Portrayal of Guilt – Suffering Is A Gift
Suffering is a Gift löst viele bisher von der Band gegebenen Versprechen ein: Portrayal of Guilt haben nach dem so ambivalent unter Kinderkrankheiten leidenden 2018er-Highlight Let Pain Be Your Guide noch einmal an an den Stellschrauben ihres wahnsinnigen Gemetzels aus Screamo- und Powerviolence-Versatzstücken gedreht.
Die Jungspunde aus Texas markieren damit rechtzeitig vor der anstehenden Supporttour für die Doppelspitze aus Touché Amoré und Deafheaven ihren bisherigen Schaffenszenit, indem sie praktisch aus den Schwachstellen des nominellen Debütalbums gelernt und ihren unbändigen Stil-Reißwolf auf zehn Minuten und sechs Songs destilliert haben. Wo schon auf dem ebenso plakativ betitelten Let Pain Be Your Guide die Grenzen zwischen Song, Interlude, Influence-Schaulaufen und verstörender Industrial-Soundfläche schwammig agierten, bleiben Portrayal of Guilt nun zwar auch für dieses neuerliche Kurzformat bei dem polarisierenden MO, doch bringen sie das so unheimlich fragmentarisch, scheinbar immer nur für Sekundenbruchteile fokussieren könnendes Songwriting nun in einen besser balancierten Kontext, lassen es schärfer akzentuiert doch weniger willkürlich und skizzenhaft anmuten.
Dabei kommt man kaum mit dem Verorten etwaiger Orientierungspunkte nach.

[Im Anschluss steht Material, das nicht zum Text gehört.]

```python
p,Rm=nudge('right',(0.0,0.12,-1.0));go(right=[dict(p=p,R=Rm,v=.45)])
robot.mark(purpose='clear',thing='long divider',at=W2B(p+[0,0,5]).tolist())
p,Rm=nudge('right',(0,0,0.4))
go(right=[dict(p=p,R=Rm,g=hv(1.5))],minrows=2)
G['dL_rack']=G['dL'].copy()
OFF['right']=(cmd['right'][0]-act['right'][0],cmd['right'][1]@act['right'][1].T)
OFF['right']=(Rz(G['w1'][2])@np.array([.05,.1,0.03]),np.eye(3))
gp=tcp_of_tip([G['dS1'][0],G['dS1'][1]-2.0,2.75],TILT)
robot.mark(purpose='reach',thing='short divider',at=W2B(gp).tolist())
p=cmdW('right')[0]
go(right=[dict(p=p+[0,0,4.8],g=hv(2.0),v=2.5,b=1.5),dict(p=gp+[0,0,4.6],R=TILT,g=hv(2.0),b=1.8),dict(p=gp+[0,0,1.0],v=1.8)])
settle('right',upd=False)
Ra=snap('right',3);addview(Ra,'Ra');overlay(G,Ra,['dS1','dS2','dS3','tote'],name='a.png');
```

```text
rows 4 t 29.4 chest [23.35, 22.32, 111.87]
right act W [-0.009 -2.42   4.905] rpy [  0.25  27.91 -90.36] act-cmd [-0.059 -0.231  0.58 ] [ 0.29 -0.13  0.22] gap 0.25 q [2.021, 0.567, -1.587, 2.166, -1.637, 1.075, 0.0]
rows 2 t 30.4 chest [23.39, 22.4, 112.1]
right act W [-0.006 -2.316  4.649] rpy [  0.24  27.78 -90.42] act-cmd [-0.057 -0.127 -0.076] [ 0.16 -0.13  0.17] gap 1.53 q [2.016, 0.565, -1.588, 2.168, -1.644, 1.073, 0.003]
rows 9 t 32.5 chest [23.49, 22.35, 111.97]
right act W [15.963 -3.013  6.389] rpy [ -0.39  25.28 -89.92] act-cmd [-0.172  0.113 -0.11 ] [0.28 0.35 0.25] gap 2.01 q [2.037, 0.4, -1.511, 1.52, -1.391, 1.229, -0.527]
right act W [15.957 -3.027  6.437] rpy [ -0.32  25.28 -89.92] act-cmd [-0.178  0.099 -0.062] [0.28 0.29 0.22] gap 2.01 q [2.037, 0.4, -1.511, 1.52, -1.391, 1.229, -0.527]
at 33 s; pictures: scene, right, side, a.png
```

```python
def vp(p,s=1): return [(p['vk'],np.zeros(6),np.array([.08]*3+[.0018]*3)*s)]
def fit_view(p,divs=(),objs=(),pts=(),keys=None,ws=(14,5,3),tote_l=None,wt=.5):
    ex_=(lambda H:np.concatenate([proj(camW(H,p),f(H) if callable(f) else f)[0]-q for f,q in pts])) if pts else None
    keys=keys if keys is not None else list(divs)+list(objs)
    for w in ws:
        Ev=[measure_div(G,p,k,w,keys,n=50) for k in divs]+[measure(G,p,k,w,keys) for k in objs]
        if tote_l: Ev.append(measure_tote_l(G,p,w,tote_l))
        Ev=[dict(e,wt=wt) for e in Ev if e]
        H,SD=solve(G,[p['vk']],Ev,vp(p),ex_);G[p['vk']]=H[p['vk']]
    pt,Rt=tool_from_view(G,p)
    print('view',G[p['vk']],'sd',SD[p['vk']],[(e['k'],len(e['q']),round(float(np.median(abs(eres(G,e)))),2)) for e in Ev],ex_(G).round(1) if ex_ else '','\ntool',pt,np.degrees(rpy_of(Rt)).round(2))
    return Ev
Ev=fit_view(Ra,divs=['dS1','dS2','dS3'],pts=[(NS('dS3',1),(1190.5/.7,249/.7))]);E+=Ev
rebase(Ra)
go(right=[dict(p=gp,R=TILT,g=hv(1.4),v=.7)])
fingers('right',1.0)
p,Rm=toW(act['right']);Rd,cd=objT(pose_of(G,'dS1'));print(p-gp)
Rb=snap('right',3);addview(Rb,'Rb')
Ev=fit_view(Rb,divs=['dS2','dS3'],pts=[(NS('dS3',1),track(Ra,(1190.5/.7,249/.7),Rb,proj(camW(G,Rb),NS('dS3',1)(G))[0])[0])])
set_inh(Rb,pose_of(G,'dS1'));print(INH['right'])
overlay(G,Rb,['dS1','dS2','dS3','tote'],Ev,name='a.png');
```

Self-Inflicted wächst aus der Distortion und dem Noise, explodiert in den letzten 20 Sekunden mit voller Aggressivität und hämmernden Blastbeats, bevor Scarcity mit manisch rasenden Drums und dramatischen Gitarren vorangetrieben wird, durchatmet, weniger dringlich neuen Anlauf nimmt, das Tempo, aber nicht die Intensität drosselt, seine Gangart bis zum growlenden Kotzen schleift. Dissolution ist an der Front Grincore, der sich die Gitarren später vom Black Metal und die Drums vom Hardcore leiht, wohingegen Moral Decay sein Midtempo über hypnotisch-atmosphärische Klänge plötzlich für einen fast schon stadiontauglichen Part sammmelt, diesen aber lieber im Dreck kriechend spielt und über das infernale Feedback ausatmet.
Nur A Futile Light gönnt sich dann einen weitestgehend melodischen Spannungsaufbau, den Merciless letztendlich über ein relativ knackiges Riff wird zum Blackened-Inferno entlädt. Allesamt sind das jedoch gefühltermaßen eher anständig verschweißte Etappen unter einer kohärenten Zielsetzung, als Zeichen einer defizitären Aufmerksamkeitsspanne – und die aktuell wohl garstigere Alternative zu Code Orange.
Suffering is a Gift sprintet diese Hatz im Gegensatz zum großen Albumbruder schließlich mit einem besseren Fluß und einer schlüssigeren Gesamtdynamik, visiert die Essenz der stilistisch so unbeständigen Szenen präziser an. Dafür reduzieren Portrayal of Guilt aber auch den melodischen Anteil der Kompositionen, setzen die Gewichtung deutlicher denn je auf pures nihilistisches Chaos und artikulieren damit eine komplettere und formvollendere Ausarbeitung ihrer psychotischen Vision.
Aufgrund der kompakten Laufzeit wirkt das zwar immer noch ein wenig, als würde das Quartett seine extreme Kompromisslosigkeit weiterhin nicht auf die entsprechende Tragfähigkeit und das höchstmögliche Gewicht ausweiten; es fehlen ein wenig die konkret herausragenden Einzelideen hinter der packenden Ästhetik und es bleibt eben doch auch schwer zu sagen, ob diese Band einen Song überhaupt auf konventionelleren Ebenen bedienen kann, oder es wirklich nur einfach nicht will.
Tatsächlich spielt all dies im rauschhaften Kurzformat aber eine zu vernachlässigende Rolle. Es kann durchaus sein, dass Portrayal of Guilt das überfallsartig sprintende EP-Format einfach grundsätzlich besser liegt als die (nur unwesentlich ausführlichere) Albumlänge – oder aber die Kombo nun endlich ohnedies das bestialische Gleichgewicht in ihrer Kampfzone gefunden hat.